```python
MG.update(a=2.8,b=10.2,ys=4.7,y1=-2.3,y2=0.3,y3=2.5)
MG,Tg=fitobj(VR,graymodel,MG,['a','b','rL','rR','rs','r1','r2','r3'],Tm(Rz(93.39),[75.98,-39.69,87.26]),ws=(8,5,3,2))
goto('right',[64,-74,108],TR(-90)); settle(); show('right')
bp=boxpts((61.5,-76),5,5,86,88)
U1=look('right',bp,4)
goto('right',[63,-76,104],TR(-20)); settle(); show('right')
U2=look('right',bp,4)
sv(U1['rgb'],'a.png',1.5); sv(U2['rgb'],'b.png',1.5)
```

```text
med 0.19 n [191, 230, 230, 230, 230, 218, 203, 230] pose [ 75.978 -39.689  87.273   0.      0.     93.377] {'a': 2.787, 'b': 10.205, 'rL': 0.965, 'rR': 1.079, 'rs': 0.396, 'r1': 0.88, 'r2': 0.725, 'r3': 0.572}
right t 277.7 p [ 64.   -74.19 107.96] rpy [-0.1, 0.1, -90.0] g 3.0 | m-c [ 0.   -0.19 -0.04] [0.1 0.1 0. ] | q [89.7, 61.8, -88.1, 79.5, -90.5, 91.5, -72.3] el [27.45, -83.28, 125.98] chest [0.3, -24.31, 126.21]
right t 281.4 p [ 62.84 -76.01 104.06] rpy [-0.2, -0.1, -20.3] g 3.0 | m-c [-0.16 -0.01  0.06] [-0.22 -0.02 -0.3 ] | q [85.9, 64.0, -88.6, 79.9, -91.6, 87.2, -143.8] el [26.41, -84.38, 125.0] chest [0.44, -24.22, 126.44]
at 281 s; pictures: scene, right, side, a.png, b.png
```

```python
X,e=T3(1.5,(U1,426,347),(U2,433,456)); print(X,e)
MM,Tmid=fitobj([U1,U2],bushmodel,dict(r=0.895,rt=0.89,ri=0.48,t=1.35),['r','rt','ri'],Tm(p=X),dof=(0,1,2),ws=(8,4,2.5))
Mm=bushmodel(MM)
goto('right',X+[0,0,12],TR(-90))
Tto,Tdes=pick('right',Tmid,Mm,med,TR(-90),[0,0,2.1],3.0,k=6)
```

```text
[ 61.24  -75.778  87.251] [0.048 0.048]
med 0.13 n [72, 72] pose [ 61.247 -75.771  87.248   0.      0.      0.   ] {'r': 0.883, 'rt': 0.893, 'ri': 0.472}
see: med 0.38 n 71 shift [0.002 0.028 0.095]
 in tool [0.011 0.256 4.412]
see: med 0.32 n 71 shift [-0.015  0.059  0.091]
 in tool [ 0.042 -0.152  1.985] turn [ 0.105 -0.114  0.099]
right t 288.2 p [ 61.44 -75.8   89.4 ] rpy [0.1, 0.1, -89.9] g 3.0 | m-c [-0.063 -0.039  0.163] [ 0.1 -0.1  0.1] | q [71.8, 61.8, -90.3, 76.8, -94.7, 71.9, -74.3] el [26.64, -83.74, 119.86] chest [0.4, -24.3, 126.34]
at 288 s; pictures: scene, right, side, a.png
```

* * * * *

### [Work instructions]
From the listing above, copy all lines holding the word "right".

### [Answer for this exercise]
goto('right',[64,-74,108],TR(-90)); settle(); show('right')
U1=look('right',bp,4)
goto('right',[63,-76,104],TR(-20)); settle(); show('right')
U2=look('right',bp,4)
right t 277.7 p [ 64.   -74.19 107.96] rpy [-0.1, 0.1, -90.0] g 3.0 | m-c [ 0.   -0.19 -0.04] [0.1 0.1 0. ] | q [89.7, 61.8, -88.1, 79.5, -90.5, 91.5, -72.3] el [27.45, -83.28, 125.98] chest [0.3, -24.31, 126.21]
right t 281.4 p [ 62.84 -76.01 104.06] rpy [-0.2, -0.1, -20.3] g 3.0 | m-c [-0.16 -0.01  0.06] [-0.22 -0.02 -0.3 ] | q [85.9, 64.0, -88.6, 79.9, -91.6, 87.2, -143.8] el [26.41, -84.38, 125.0] chest [0.44, -24.22, 126.44]
at 281 s; pictures: scene, right, side, a.png, b.png
goto('right',X+[0,0,12],TR(-90))
Tto,Tdes=pick('right',Tmid,Mm,med,TR(-90),[0,0,2.1],3.0,k=6)
right t 288.2 p [ 61.44 -75.8   89.4 ] rpy [0.1, 0.1, -89.9] g 3.0 | m-c [-0.063 -0.039  0.163] [ 0.1 -0.1  0.1] | q [71.8, 61.8, -90.3, 76.8, -94.7, 71.9, -74.3] el [26.64, -83.74, 119.86] chest [0.4, -24.3, 126.34]
at 288 s; pictures: scene, right, side, a.png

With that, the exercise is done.